Почему-то редко вспоминалась семья. Странная семья- “не как у всех”. Вот уж в чем никогда нельзя было смешаться с одноклассницами, которые бесконечно трещали о том, что мама купила или купит. Отец Люли давно умер от туберкулеза, от которого почему-то не лечился. Полусумасшедшая мать была жива, но очень занята поисками какого-то своего особенного женского счастья и судьбой детей не интересовалась. Странная семья Люли состояла из брата с ДЦП и раздражительного, но очень понимающего и заботливого дяди , который ухаживал за братом , и поэтому не мог работать. Как-то повелось в семье, что на протяжении многих лет , проклиная свою долю и сильно всех ругая, дядя самоотверженно ухаживал сначала за своими пожилыми родителями: ослепшим отцом и лежачей матерью. А потом сестра на старости лет подкинула ему подарок: маленького Сережу. Дядя не пришедший толком в себя после смерти родителей, безропотно взял на себя и эту ношу, хотя сестру явно недолюбливал и сильно осуждал за образ жизни.
– Вот Люля выучится, будет легче. – Говорил он убежденно, выпив иногда вечером водки.
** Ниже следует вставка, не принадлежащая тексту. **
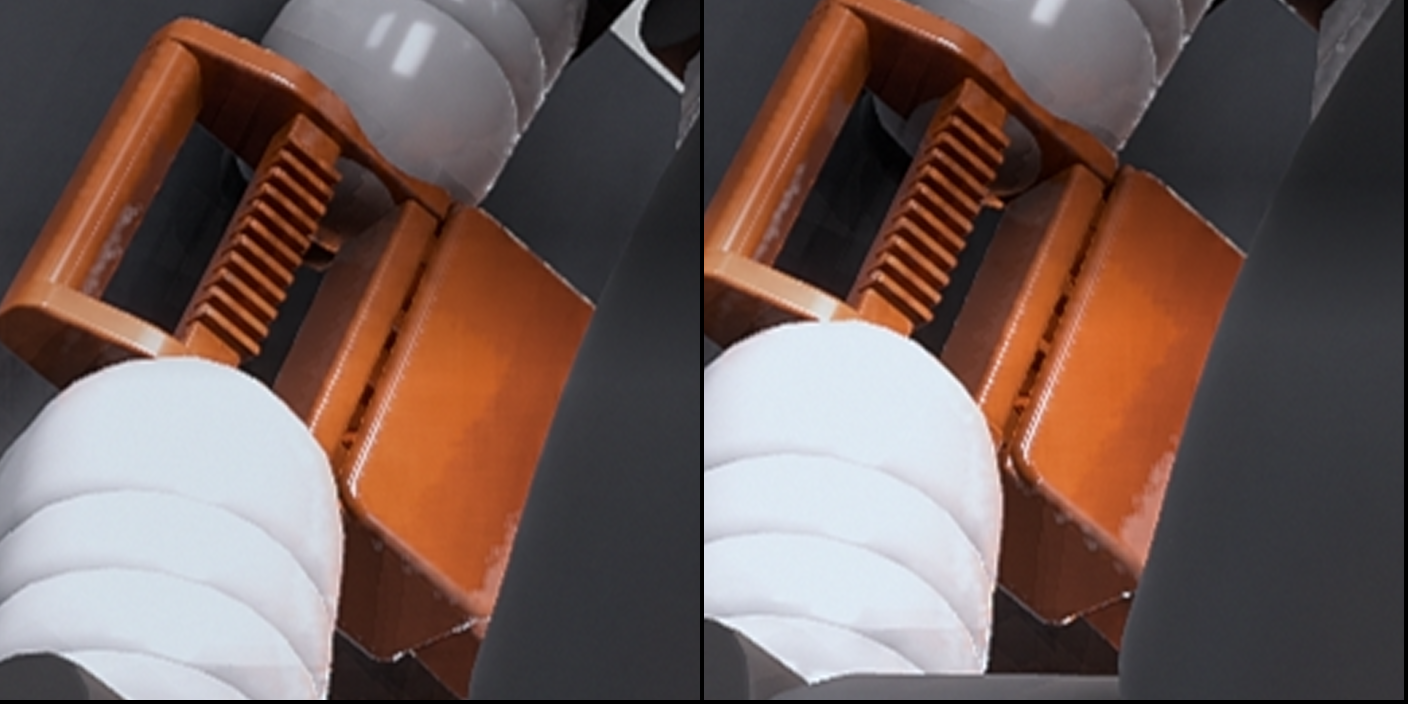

Как у всех мало спящих и сильно устающих людей, глаза его быстро стекленели, а хорошее настроение так и не наступало. Он молча лежал перед телевизором на жестком старом диване, выключив звук. В простом деревенском доме, с очень бедной и старой обстановкой. Работать Люля, конечно, начала, но больших денег это не приносило. И после смерти бабушки , без ее пенсии стало совсем туго. Вот и пришлось искать место в большом городе и в платной клинике. Она понимала, что дядя взял на себя ее крест и лишить его помощи было немыслимо.
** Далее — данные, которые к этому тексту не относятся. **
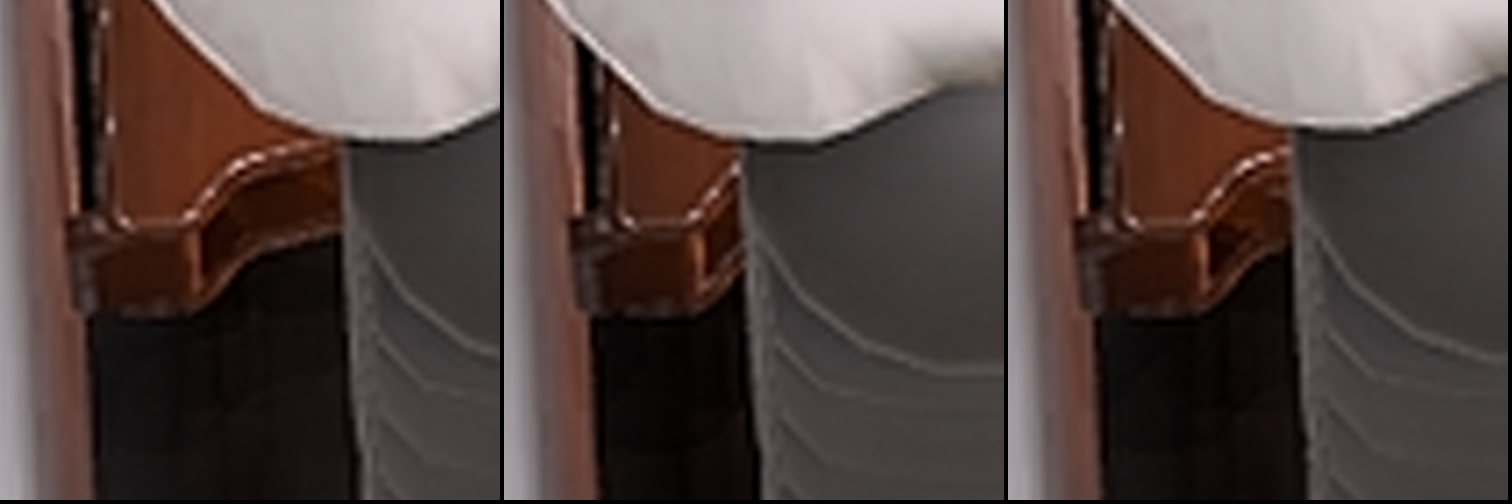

– Семья есть? – Глядя в компьютер заполняла анкеты кадровик.
– Нет. – Ответила Люля.
Никогда никто не приходил к ней на родительские собрания во время учебы, и было бы страшно стыдно перед разнаряженными одноклассницами, если бы очень плохо одетый и, преждевременно состарившийся, дядя пришел в своей заношенной очень старомодной одежде и дичился бы там на всех.
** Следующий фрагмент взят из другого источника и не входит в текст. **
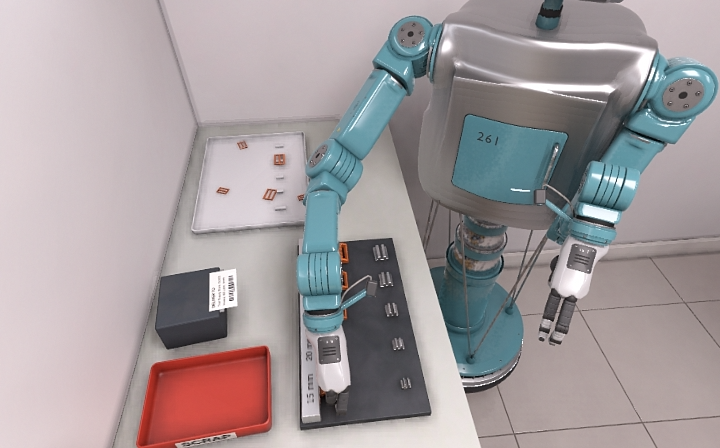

Работа медсестры в разных городах и больницах очень похожа: утром большей частью приходят торопливые и на вид здоровые пациенты ” на кровь”, и приходится действовать быстро и точно как автомат. А днем тянутся уже вырванные хворью из жизни, “настоящие” больные. Единственная разница: большом городе они неразговорчивы и не откликаются на ласковое обращение и не понятно, как им ” угодить”. Поначалу это смущало, но со временем Люля поняла, что когда людей вокруг слишком много – лучше стараться не обращать на них внимания и дежурно улыбаться. Клиника, в которой работала Люля, была коммерческая, с большим штатом разных специалистов, но каждый был сам за себя, и все они были чужие и далекие. Только хирург толстяк-весельчак, как его все звали Славик, смешил до слез совсем нехитрыми шутками. Когда он уходил из помещения, все оставались в приподнятом настроении, но никто не мог понять, что было такого веселого, в его словах. Было удивительно, как он умудрялся, выдавая любые известные ему секреты, высмеивая всех и каждого, говоря пошлости и непристойности, быть со всеми окружающими в хороших приятельских отношениях.